После того как дерзкая выходка гугенотов в Мо получила резкий отпор в ходе второй войны 1567–1568 гг., Карл IX и Екатерина снова выступили в поддержку политики толерантности. На деле первые успехи Филиппа II в подавлении нидерландского восстания породили страх перед его могуществом, толкая королевский двор к реальному союзу с гугенотами. Нового главу клана Бурбонов, юного Генриха Наваррского, обручили с дочерью Екатерины Медичи, Маргаритой. Колиньи тогда настаивал на объединении французских католиков и протестантов с целью последующей интервенции в Нидерланды на стороне восставших. Однако Екатерине такая политика показалась чересчур опасной, особенно с учётом роста влияния Колиньи на двадцатидвухлетнего короля. В августе 1572 г., когда гугенотское дворянство съехалось в Париж на свадьбу Генриха Наваррского, королева-мать убедила короля испытать их силу, подстроив убийство Колиньи. Покушение провалилось, Колиньи отделался ранением. Знатные гугеноты, обвиняя Гизов, рьяно требовали правосудия. В столь напряжённой ситуации двор, охваченный паникой, принял решение ликвидировать всех главных гугенотских вождей, полагая, что на этом инцидент будет исчерпан. Но, едва операция началась, ситуация мгновенно вышла из-под контроля. Грянул мощный взрыв «ответного бешенства», которое впервые проявило себя в Васси: фанатичные католики-парижане, в том числе многие высокопоставленные чиновники, воспользовались шансом очистить Париж от гугенотов, чья наглость, по их мнению, грозила навлечь на город гнев Господень. Общее количество жертв достигло двух с половиной тысяч. Варфоломеевская ночь, как стали называть эту резню, распространилась на другие города Франции и в целом унесла по всей стране, вероятно, до 5000 жизней[116]. Вскоре она заслужила славу самого ужасающего злодеяния эпохи[117]. Движению гугенотов был нанесён страшный удар, от которого оно по-настоящему так и не оправится.

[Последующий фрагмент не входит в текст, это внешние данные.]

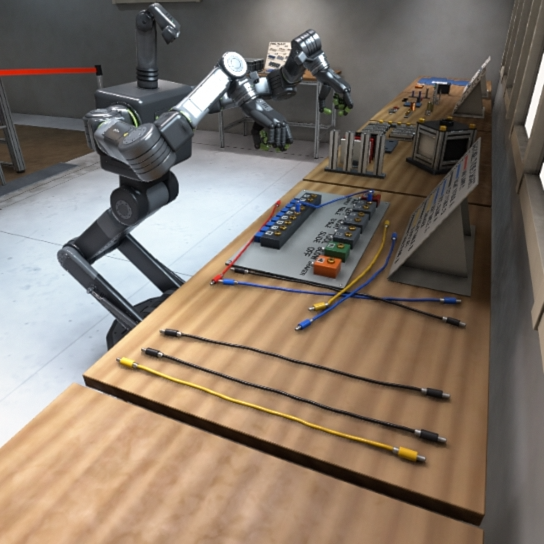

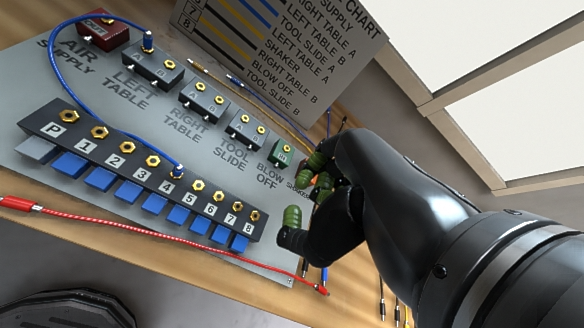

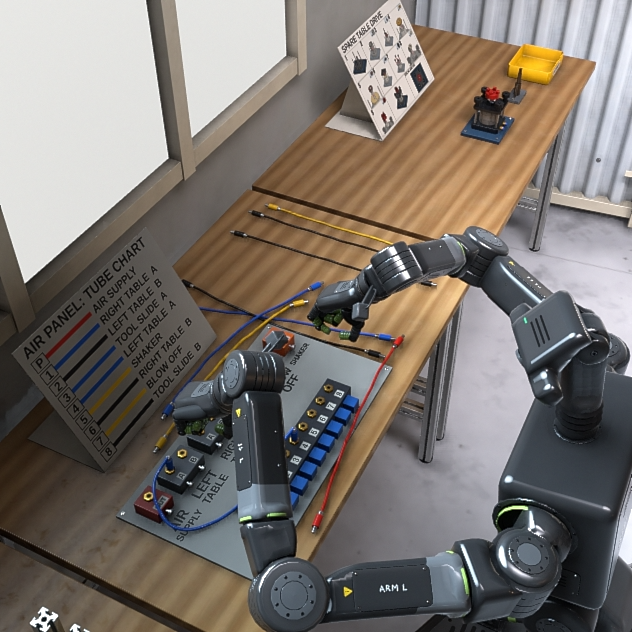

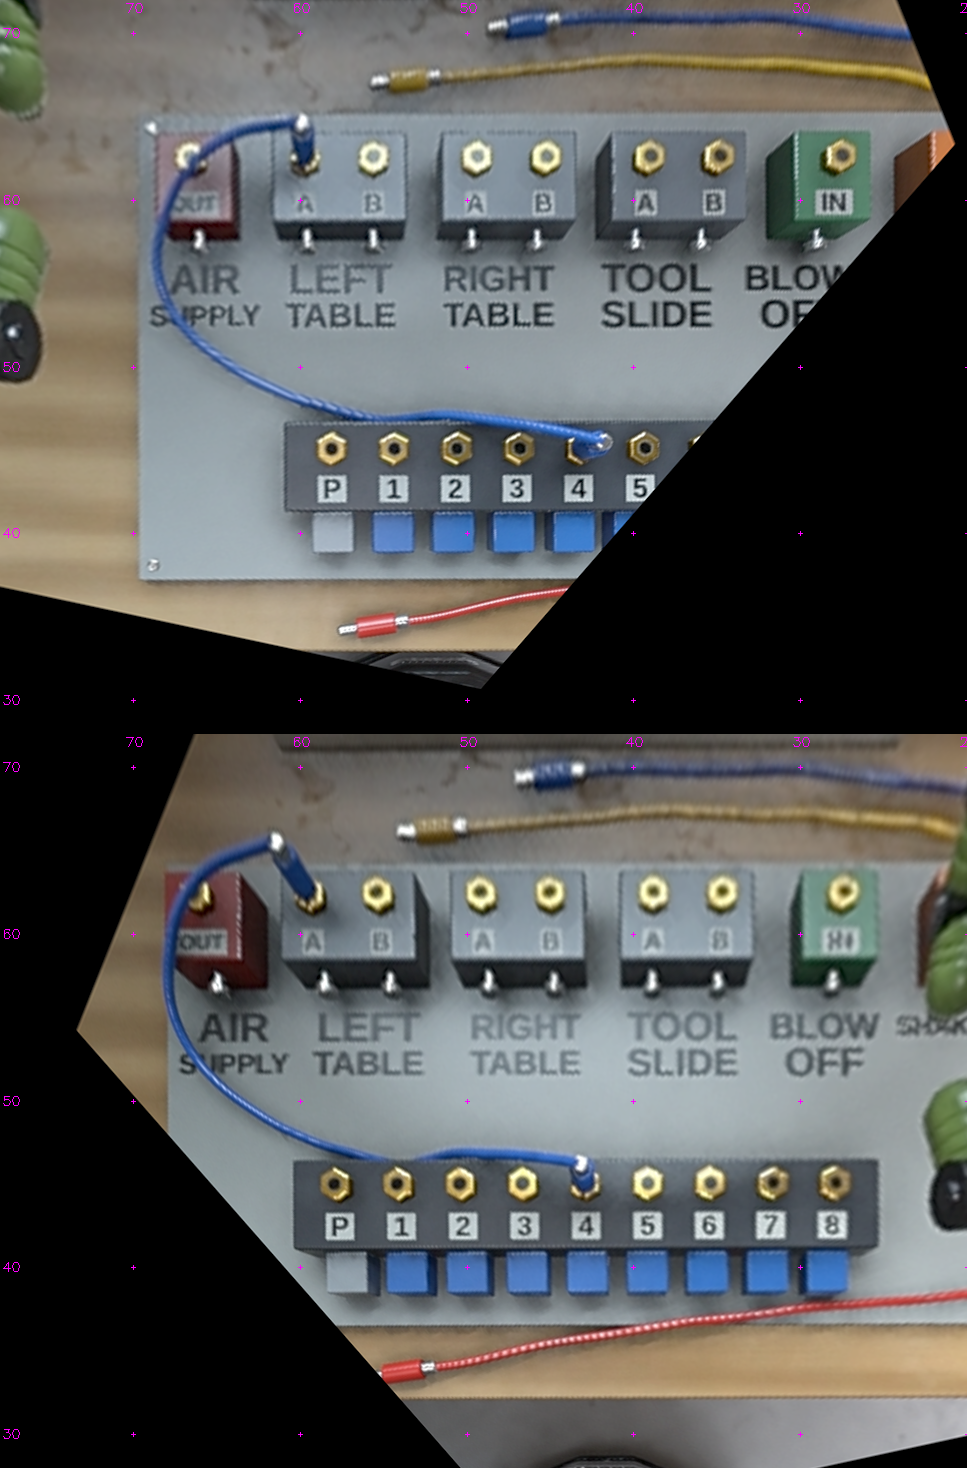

Ужас массовой резни наконец стимулировал возникновение третьей силы в обществе — «политиков», названных так потому, что они ставили интересы государства и гражданского мира выше заботы о чистоте религии. Выдающийся пример человека подобного склада — Монтень, который, правда, не вёл активной политической деятельности. Именно «политиком» в душе был Генрих Наваррский, по политическим соображениям сначала исповедовавший протестантство, а затем перешедший в католичество. Крупным теоретиком этой новой силы был Жан Боден. В шести его «Книгах о республике», изданных в 1576 г., определялась абсолютная концепция государственной власти, которая в контексте монархии означала королевский абсолютизм[118]. Поскольку в то время никто не мог сохранять религиозный нейтралитет, на практике «политики» обычно поддерживали неформальный союз с более слабой религиозной партией — гугенотами. Даже после Варфоломеевской ночи гугеноты пользовались легальными правами на подконтрольных им территориях.
Однако с 1572 г. им пришлось занять оборонительную позицию, в результате чего появилось огромное количество литературы, посвящённой гугенотскому сопротивлению. Современники — поборники королевского суверенитета прозвали её авторов «монархомахами» («борцами с монархией»). В 1573 г. вышла «Франкогаллия» Франсуа Отмана, доказывавшего, что со времён франкского завоевания монархия во Франции была конституционной, опираясь на народный суверенитет и народное согласие. Сходной позиции придерживались защитники «старинной конституции» в Англии XVII в. Кстати, гугеноты ещё с 1567 г. требовали нового созыва Генеральных штатов. В 1574 г. сам Теодор Беза пополнил такого рода литературу трактатом «Право магистратов», который предварял появление в 1579 г. анонимной «Защиты против тиранов» («Vindiciae contra tyrannos»), написанной ещё более резко. Словно в ответ на современную концепцию верховной власти, изложенную Боденом, оба гугенотских памфлета представляют первое более или менее современное обоснование права на революционное сопротивление. Конечно, и раньше встречались схоластические апологии тираноубийства, но литература монархомахов пошла дальше, формулируя всесторонне развитую политическую теорию сопротивления. Правда, сопротивление она пропагандировала отнюдь не демократическое, признавая его законность только для «нижестоящих магистратов» в рамках существующего устройства, то есть принцев крови, Генеральных штатов, судебных парламентов либо дворянства в целом, когда не заседают Генеральные штаты. Это литературное наследие сыграет важнейшую роль в нидерландском восстании, а также в Англии в период от гражданской войны 1640-х гг. до «Славной революции» 1688 г.[119]